INTRODUCTION
Lincoln (1979) stated that ‘four species (of Gammaropsis Liljeborg) are reported from the British Isles, Gammaropsis maculata (Johnston), G. palmata (Stebbing & Robertson), G. nitida (Stimpson) and G. sophiae (Boeck)’. In fact, six species of Gammaropsis have been reported from the British Isles in the literature, the records of G. lobatus (Chevreux) (Spooner, i960) and G. melanops (Sars) (Jones, 1948) having apparently been overlooked by Lincoln (1979). Spooner's (1960) material is apparently no longer extant, but the material attributed to G. melanops by Jones (1948) has been re-examined by us and found to be referable to G. lobata. Recent collections of G. lobata from the west coast of Ireland confirm a rather wide distribution of this species in the southwest of these islands.

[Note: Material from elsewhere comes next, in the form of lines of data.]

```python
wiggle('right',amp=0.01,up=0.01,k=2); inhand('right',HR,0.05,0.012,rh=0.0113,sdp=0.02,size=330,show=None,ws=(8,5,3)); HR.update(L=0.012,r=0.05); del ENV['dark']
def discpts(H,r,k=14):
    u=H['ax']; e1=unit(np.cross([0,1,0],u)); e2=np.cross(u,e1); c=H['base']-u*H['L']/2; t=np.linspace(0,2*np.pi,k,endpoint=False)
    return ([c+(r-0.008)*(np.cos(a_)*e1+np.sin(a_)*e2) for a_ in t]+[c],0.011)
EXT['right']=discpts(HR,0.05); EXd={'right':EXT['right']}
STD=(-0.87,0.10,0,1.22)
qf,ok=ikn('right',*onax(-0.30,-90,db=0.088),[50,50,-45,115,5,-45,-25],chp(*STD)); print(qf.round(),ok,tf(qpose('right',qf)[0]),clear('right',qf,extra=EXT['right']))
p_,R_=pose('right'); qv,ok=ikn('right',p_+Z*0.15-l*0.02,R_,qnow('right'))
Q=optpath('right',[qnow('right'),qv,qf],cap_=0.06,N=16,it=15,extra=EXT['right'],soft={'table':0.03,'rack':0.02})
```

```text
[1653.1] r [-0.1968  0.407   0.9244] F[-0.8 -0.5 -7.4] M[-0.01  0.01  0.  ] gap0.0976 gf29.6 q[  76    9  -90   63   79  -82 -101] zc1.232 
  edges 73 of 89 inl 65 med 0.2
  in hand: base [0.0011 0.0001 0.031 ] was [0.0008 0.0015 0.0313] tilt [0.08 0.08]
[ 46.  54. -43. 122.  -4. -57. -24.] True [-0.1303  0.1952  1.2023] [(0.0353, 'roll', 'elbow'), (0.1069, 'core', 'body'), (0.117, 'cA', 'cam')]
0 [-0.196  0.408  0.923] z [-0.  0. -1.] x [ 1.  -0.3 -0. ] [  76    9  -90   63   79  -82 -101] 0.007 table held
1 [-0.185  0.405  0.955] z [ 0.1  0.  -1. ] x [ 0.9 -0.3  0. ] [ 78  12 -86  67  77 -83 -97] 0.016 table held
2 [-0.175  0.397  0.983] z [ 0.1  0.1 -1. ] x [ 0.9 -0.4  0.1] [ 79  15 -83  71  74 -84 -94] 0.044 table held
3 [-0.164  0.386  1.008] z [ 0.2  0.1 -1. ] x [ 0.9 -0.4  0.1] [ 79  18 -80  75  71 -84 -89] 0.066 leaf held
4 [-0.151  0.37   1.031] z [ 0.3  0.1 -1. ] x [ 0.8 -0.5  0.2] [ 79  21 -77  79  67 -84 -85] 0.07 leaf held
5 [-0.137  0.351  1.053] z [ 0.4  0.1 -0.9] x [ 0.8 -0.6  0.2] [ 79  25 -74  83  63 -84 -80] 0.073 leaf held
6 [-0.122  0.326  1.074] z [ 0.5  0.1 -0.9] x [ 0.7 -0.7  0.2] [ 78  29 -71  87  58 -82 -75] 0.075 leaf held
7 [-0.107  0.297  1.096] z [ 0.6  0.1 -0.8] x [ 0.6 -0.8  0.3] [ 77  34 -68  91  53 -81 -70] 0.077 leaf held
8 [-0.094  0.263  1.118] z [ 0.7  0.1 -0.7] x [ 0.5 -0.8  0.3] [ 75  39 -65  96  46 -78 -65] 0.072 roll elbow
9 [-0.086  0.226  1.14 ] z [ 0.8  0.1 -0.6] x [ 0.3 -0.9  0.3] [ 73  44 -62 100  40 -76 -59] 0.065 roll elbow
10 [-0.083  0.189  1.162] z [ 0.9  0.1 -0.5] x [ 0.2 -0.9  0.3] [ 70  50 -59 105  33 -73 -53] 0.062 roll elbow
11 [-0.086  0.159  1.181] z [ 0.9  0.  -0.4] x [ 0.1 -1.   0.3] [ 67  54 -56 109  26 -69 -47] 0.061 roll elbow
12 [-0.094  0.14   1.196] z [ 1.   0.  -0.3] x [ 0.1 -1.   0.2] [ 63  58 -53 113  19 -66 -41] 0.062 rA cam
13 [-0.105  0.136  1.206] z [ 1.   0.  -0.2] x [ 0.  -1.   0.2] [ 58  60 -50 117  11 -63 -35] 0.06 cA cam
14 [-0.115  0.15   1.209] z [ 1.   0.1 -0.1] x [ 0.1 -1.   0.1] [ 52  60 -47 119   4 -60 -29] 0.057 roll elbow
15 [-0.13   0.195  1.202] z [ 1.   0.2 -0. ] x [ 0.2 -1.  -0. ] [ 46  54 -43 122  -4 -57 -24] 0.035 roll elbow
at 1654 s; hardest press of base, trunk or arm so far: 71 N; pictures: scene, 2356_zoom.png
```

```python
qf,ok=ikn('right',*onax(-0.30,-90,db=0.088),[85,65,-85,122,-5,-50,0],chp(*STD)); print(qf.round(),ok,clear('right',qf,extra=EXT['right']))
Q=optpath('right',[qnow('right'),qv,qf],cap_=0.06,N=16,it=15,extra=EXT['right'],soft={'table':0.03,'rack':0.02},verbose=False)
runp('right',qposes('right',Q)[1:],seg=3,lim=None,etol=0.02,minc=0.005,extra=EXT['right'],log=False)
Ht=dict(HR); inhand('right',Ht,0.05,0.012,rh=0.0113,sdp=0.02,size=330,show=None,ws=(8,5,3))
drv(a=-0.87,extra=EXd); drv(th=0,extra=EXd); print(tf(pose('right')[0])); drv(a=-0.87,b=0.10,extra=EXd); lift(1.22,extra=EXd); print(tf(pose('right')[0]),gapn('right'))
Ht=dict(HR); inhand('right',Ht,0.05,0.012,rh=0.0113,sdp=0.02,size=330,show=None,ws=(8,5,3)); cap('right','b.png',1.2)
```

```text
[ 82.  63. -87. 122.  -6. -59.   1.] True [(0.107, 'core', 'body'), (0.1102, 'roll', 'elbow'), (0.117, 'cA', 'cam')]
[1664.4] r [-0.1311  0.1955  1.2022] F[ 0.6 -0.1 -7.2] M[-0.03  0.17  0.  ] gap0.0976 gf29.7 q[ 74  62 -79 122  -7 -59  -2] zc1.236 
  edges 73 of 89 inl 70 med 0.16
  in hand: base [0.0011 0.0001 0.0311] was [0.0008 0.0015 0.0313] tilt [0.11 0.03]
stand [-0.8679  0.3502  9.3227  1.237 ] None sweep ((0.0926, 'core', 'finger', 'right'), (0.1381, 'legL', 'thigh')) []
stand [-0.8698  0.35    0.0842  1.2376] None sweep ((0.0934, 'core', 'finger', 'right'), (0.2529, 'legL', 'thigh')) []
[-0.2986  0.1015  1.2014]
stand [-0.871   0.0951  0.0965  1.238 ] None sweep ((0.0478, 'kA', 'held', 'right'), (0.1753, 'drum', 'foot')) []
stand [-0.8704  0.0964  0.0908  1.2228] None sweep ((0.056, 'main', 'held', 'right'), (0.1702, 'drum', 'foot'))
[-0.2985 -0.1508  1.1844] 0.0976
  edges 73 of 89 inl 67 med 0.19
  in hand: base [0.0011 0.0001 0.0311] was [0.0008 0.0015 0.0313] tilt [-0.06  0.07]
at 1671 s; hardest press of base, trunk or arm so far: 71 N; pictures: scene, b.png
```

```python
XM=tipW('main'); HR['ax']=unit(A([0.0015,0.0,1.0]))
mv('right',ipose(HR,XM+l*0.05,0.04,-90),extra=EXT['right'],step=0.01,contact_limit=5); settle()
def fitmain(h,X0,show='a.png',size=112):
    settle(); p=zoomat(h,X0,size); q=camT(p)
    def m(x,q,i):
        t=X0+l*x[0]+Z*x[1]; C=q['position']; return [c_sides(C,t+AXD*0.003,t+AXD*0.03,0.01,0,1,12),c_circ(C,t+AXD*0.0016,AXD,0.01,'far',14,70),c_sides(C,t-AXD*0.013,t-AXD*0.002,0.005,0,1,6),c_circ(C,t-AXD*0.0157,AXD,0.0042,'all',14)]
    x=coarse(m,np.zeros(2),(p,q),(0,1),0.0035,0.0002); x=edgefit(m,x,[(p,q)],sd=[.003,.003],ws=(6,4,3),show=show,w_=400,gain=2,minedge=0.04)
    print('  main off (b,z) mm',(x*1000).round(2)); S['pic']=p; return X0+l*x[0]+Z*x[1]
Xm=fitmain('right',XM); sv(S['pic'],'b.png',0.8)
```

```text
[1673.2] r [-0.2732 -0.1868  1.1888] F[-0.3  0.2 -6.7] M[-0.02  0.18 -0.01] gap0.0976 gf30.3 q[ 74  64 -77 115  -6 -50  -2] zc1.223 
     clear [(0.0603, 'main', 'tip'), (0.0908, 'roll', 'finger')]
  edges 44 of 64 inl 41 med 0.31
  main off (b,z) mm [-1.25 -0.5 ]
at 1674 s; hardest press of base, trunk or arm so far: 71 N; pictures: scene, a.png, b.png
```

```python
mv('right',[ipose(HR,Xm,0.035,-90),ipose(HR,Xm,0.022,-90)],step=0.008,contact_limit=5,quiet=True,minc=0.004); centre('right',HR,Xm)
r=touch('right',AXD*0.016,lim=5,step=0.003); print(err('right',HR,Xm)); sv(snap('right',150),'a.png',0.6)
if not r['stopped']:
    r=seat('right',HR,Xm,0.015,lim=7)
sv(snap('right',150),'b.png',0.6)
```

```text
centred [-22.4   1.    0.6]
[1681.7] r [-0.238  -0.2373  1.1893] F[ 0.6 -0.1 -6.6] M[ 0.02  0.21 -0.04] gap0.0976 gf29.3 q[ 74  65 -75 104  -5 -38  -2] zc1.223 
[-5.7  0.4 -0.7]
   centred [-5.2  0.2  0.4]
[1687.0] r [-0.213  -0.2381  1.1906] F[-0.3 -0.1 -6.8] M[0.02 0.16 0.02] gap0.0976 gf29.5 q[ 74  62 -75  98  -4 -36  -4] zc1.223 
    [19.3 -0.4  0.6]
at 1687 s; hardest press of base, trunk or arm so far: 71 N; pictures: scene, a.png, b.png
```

Five species of Gammaropsis are therefore now known from these islands, and G. melanops can, at least for the present, be deleted from the British and Irish list of species.
Lincoln (1979) was unable to examine any British material of G. sophiae, everything labelled as such, in the material examined by him (including the Norman collection at the B.M.N.H.)* being referable to G. nitida. He therefore figured the species from West African material. G. sophiae is quite widespread along the southwest coast of Ireland and since it differs somewhat from the material described by Lincoln (1979) it is figured herein from the Celtic Sea.
Krapp-Schickel & Myers (1979) reviewed the Mediterranean species of Gammaropsis and segregated the species into two groups, group ‘A’ species characterized by the possession of a toothed urosome, toothed coxa 1 and long acute epistome, and group ‘B ‘ species characterized by having a smooth urosome, smooth coxa 1 and short epistome.